A clique extends the dyad by adding to it members who are tied to all of the members of the group. This strict definition can be relaxed to include additional nodes that are not quite so tightly tied (n-cliques, n-clans, and k-plexes). The notion, however, is to build outward from single ties to "construct" the network. A map of the whole network can be built up by examining the sizes of various cliques and clique-like groupings, and noting their sizes and overlaps.

These kinds of approaches to thinking about the sub-structures of networks tend to emphasize how the macro might emerge out of the micro. They tend to focus our attention on individuals first, and try to understand how they are embedded in the web of overlapping groups in the larger structure. I make a point of these seemingly obvious ideas because it is also possible to approach the question of the sub-structure of networks from the top-down. Usually, both approaches are worthwhile and complementary. We will turn our attention first to "bottom-up" thinking.

## Cliques

The idea of a clique is relatively simple. At the most general level, a clique is a sub-set of a network in which the actors are more closely and intensely tied to one another than they are to other members of the network. In terms of friendship ties, for example, it is not unusual for people in human groups to form "cliques" on the basis of age, gender, race, ethnicity, religion/ideology, and many other things. The smallest "cliques" are composed of two actors: the dyad. But dyads can be "extended" to become more and more inclusive - forming strong or closely connected regions in graphs. A number of approaches to finding groups in graphs can be developed by extending the close-coupling of dyads to larger structures.

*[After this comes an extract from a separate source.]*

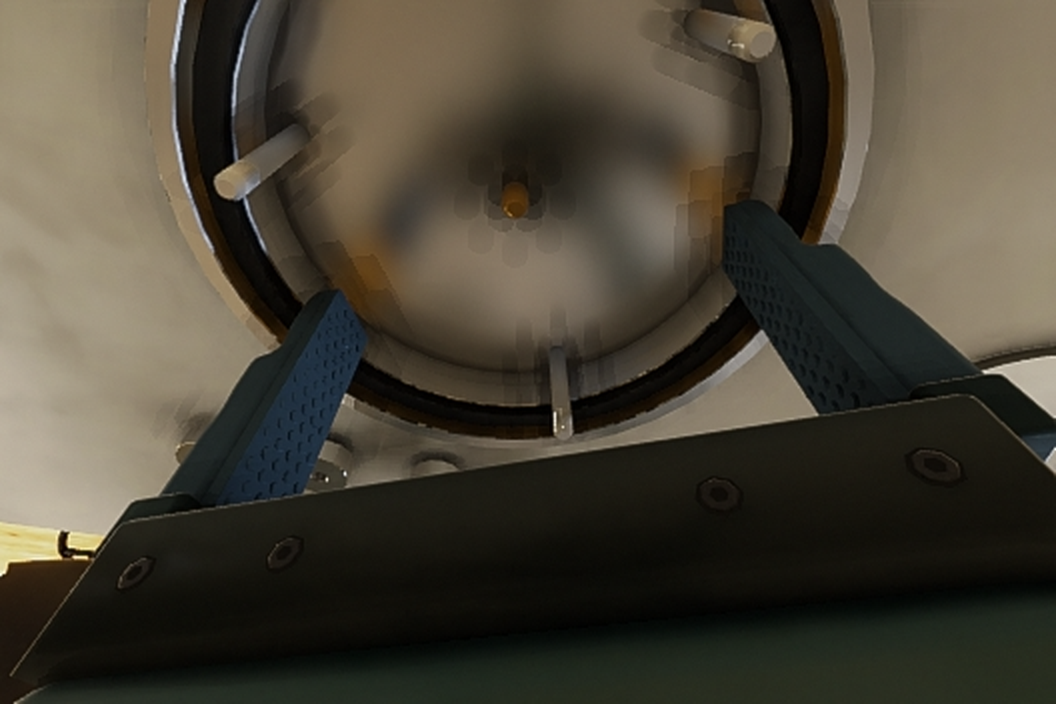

The formal definition of a "clique" as it is used in network analysis is much more narrow and precise than the general notion of a high local density. Formally, a clique is the maximum number of actors who have all possible ties present among themselves. A "Maximal complete sub-graph" is such a grouping, expanded to include as many actors as possible. The UCINET algorithm *Network>Subgroups>Cliques* produces a census of all cliques, and some useful additional analysis. The result, applied to our symmetrized Knoke information matrix, is shown in Figures 11.3 through 11.5.

*Figure 11.3:** Clique and actor-by-clique analysis of reciprocity-symmetrized Knoke information network*

There are seven maximal complete sub-graphs present in these data (see if you can find them in Figure 11.2). The largest one is composed of four of the ten actors, and all of the other smaller cliques share some overlap with some part of the largest clique. The second panel shows how "adjacent" each actor (row) is to each clique (column). Actor 1, for example, is adjacent to 2/3 of the members of clique 5. There is a very high degree of common membership in these data.

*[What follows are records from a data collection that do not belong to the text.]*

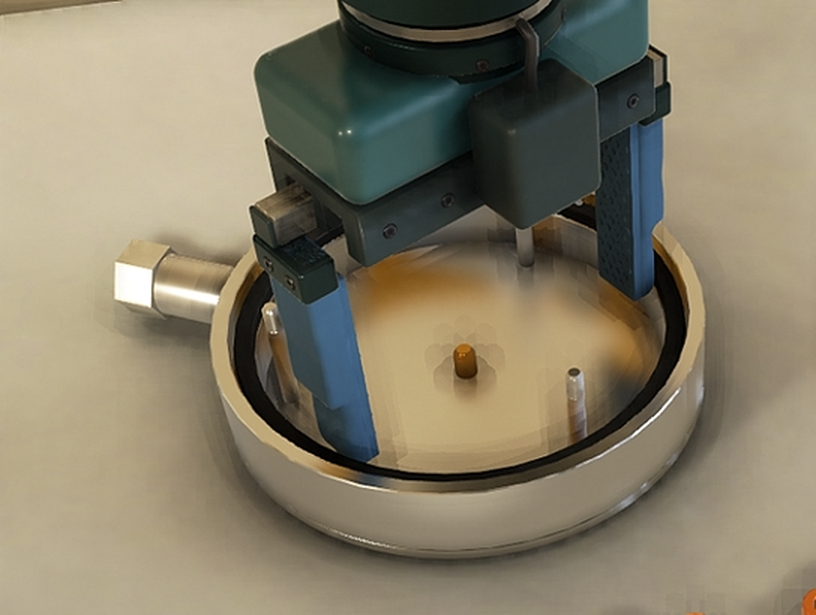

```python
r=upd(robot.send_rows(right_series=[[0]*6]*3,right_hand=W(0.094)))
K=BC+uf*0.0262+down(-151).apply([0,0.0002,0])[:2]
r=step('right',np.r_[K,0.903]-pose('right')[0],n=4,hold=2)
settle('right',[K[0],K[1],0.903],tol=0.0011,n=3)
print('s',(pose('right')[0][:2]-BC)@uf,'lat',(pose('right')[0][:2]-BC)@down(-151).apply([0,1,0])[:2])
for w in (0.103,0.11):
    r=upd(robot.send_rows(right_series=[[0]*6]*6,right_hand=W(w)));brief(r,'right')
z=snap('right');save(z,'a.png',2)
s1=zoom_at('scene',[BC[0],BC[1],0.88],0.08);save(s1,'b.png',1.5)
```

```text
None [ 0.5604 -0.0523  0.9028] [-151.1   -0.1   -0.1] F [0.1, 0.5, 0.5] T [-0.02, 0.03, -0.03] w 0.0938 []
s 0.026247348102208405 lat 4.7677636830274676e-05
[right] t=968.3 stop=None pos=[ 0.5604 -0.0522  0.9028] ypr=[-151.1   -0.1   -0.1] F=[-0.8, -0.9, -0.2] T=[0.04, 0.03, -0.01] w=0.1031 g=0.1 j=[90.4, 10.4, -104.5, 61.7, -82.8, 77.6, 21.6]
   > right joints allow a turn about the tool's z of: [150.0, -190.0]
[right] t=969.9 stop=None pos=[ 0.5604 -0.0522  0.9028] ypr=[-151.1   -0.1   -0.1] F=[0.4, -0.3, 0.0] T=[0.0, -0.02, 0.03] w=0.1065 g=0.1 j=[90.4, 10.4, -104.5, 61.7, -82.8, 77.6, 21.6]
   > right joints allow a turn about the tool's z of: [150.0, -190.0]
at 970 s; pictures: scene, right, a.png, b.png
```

We might be interested in the extent to which these sub-structures overlap, and which actors are most "central" and most "isolated" from the cliques. We can examine these questions by looking at "co-membership".

*Figure 11.4:** Actor-by-actor analysis of reciprocity-symmetrized Knoke information network*

The first panel here shows how many cliques each pair of actors are both members of. It is immediately apparent that actor #6 is a complete isolate, and that actors #2 and #5 overlap with almost all other actors in at least one clique. We see that actors #2 and #5 are "closest" in the sense of sharing membership in five of the seven cliques. We can take this kind of analysis one step further by using single linkage agglomerative cluster analysis to create a "joining sequence" based on how many clique memberships actors have in common. This is shown in the second panel of Figure 11.4. We see that actors 2 and 5 are "joined" first as being close because they share 5 clique memberships in common.

Moving to still a higher level, we can look at the extent to which the cliques overlap with one another, as measured by the numbers of members in common, as in Figure 11.5.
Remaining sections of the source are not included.